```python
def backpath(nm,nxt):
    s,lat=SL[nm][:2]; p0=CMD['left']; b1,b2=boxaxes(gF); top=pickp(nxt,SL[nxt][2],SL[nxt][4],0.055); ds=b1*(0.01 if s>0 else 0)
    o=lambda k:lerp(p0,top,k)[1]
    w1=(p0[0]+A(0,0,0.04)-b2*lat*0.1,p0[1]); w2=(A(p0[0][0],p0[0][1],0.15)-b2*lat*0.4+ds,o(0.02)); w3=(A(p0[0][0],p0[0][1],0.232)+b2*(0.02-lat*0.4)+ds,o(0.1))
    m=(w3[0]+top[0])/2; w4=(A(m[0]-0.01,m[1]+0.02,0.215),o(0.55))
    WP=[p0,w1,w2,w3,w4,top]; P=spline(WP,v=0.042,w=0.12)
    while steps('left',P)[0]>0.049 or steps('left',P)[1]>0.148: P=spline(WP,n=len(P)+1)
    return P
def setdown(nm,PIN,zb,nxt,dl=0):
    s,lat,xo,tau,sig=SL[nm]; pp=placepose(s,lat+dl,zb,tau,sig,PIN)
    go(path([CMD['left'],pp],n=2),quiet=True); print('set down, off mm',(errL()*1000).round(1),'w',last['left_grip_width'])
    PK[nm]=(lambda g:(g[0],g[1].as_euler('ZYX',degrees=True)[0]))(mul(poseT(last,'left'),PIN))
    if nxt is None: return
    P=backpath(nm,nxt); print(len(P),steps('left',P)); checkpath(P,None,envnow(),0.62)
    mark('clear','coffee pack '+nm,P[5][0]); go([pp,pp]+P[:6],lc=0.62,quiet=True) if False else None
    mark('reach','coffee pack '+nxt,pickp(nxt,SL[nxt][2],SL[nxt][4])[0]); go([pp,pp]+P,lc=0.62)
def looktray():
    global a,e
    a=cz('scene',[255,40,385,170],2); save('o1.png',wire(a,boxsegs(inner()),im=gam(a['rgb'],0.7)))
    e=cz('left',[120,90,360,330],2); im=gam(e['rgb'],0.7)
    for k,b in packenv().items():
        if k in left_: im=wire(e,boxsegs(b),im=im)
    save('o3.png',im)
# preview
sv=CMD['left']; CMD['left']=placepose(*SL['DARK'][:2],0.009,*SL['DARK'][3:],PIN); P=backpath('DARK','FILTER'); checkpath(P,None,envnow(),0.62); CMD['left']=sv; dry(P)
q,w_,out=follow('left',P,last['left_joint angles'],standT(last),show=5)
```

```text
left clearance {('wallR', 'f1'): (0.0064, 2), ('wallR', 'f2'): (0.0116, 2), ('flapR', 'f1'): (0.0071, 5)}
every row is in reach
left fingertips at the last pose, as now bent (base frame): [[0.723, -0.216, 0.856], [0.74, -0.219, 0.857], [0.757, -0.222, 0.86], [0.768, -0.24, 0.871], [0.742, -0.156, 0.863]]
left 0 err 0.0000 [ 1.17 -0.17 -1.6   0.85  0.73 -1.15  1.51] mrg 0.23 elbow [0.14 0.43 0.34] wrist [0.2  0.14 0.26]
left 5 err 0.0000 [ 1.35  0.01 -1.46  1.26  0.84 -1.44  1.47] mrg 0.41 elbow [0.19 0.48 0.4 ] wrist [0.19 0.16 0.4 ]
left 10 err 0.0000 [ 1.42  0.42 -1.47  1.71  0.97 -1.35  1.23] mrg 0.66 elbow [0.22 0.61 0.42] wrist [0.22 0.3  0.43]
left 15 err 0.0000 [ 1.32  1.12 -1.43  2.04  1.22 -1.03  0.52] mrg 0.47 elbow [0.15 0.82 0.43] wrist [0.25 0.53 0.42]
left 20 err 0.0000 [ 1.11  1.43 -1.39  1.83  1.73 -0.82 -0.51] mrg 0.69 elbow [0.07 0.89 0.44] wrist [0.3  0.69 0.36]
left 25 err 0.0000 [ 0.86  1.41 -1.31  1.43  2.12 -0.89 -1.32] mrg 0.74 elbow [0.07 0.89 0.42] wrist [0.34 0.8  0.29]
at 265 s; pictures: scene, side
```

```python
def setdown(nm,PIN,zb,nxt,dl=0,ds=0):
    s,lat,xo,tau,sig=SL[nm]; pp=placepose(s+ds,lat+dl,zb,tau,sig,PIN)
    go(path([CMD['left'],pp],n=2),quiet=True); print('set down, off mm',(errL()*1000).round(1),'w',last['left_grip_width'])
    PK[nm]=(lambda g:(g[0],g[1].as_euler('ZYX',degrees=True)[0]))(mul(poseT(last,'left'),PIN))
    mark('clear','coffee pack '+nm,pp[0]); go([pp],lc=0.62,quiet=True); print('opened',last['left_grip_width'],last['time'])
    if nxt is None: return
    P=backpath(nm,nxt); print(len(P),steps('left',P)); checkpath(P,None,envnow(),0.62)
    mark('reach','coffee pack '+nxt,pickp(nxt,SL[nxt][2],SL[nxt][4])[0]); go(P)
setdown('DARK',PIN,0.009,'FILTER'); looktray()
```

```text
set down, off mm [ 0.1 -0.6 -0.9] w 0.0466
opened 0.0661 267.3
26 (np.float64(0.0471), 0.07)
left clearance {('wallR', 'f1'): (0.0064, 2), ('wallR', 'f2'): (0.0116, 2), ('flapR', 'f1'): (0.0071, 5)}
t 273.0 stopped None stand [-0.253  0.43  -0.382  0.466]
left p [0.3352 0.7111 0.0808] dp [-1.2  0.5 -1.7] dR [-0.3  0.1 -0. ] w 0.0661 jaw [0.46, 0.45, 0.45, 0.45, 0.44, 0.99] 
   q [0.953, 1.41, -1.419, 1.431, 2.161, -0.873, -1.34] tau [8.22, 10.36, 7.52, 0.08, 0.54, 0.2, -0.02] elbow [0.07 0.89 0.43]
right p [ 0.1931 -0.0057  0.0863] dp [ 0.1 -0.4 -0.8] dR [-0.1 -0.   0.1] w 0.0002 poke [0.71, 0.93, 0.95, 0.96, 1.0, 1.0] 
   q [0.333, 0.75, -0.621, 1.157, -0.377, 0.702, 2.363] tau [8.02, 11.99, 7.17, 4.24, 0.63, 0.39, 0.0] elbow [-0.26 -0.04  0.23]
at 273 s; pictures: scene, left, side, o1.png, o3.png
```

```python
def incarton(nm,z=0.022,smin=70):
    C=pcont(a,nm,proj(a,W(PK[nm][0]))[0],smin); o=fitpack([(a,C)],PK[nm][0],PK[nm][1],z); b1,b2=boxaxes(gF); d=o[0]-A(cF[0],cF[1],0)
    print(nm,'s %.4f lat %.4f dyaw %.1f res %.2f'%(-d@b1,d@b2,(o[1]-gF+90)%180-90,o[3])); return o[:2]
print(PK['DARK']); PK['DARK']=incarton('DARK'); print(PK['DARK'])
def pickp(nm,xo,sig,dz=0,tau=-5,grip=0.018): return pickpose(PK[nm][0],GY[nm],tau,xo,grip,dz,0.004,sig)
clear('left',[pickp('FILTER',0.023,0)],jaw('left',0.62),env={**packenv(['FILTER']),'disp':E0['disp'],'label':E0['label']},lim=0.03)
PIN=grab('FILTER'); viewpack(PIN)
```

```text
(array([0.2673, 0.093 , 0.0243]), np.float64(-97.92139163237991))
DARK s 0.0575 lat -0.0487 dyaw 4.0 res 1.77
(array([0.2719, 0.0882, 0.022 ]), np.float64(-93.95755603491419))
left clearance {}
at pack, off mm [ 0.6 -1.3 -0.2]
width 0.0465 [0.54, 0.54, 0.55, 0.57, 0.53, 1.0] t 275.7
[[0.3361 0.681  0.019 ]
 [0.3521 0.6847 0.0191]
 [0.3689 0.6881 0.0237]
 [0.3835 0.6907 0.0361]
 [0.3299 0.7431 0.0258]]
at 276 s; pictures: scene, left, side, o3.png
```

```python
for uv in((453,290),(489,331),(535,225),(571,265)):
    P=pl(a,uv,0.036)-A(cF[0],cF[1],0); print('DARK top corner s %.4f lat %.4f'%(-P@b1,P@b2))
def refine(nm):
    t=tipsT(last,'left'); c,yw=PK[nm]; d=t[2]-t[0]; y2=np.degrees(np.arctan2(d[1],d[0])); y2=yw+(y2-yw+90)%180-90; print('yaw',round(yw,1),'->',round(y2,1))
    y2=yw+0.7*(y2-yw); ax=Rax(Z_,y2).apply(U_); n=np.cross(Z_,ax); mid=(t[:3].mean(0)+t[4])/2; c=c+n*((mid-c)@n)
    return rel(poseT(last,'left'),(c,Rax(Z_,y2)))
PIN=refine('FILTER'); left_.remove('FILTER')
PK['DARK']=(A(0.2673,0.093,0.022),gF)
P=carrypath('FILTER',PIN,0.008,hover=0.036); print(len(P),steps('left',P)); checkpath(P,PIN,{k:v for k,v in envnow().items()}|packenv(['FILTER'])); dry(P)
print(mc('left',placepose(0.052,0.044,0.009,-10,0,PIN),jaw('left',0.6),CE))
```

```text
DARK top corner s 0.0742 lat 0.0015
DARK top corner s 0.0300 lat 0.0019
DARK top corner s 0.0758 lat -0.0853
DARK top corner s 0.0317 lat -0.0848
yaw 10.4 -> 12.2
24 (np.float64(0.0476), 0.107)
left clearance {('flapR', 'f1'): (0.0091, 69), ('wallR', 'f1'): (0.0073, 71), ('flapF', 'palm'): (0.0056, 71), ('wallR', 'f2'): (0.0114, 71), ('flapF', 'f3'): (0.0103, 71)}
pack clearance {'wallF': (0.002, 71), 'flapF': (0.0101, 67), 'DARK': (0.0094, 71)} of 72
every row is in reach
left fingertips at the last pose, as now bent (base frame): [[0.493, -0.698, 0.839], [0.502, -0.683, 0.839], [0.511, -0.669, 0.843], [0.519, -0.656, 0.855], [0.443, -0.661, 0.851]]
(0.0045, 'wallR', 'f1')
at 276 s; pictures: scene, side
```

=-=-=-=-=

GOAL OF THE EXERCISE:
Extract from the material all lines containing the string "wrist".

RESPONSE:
left 0 err 0.0000 [ 1.17 -0.17 -1.6   0.85  0.73 -1.15  1.51] mrg 0.23 elbow [0.14 0.43 0.34] wrist [0.2  0.14 0.26]
left 5 err 0.0000 [ 1.35  0.01 -1.46  1.26  0.84 -1.44  1.47] mrg 0.41 elbow [0.19 0.48 0.4 ] wrist [0.19 0.16 0.4 ]
left 10 err 0.0000 [ 1.42  0.42 -1.47  1.71  0.97 -1.35  1.23] mrg 0.66 elbow [0.22 0.61 0.42] wrist [0.22 0.3  0.43]
left 15 err 0.0000 [ 1.32  1.12 -1.43  2.04  1.22 -1.03  0.52] mrg 0.47 elbow [0.15 0.82 0.43] wrist [0.25 0.53 0.42]
left 20 err 0.0000 [ 1.11  1.43 -1.39  1.83  1.73 -0.82 -0.51] mrg 0.69 elbow [0.07 0.89 0.44] wrist [0.3  0.69 0.36]
left 25 err 0.0000 [ 0.86  1.41 -1.31  1.43  2.12 -0.89 -1.32] mrg 0.74 elbow [0.07 0.89 0.42] wrist [0.34 0.8  0.29]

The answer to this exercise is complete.